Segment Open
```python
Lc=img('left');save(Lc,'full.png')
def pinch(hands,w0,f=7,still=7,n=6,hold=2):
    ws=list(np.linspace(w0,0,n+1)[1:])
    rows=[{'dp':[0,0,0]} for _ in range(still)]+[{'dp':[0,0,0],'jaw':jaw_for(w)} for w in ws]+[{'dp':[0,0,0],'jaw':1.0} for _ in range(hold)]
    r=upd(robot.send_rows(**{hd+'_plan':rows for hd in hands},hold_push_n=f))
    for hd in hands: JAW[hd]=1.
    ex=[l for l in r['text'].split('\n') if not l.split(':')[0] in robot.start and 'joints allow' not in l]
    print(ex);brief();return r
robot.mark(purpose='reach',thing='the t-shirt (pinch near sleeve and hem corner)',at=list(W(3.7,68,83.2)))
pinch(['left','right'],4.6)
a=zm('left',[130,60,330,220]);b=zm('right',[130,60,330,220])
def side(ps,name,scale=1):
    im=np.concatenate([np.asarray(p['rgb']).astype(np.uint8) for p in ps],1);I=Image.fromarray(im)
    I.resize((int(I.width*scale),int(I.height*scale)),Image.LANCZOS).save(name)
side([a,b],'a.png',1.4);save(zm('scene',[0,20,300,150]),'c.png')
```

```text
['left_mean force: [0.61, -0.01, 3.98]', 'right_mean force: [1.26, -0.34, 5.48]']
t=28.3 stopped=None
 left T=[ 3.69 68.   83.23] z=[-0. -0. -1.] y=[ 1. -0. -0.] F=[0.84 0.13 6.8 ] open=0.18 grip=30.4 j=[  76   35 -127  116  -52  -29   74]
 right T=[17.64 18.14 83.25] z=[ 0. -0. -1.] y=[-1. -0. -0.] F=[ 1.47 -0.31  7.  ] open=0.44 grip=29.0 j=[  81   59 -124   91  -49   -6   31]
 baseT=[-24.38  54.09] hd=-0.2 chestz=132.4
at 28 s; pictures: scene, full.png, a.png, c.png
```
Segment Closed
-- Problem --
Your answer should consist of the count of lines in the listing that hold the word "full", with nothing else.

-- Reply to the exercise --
2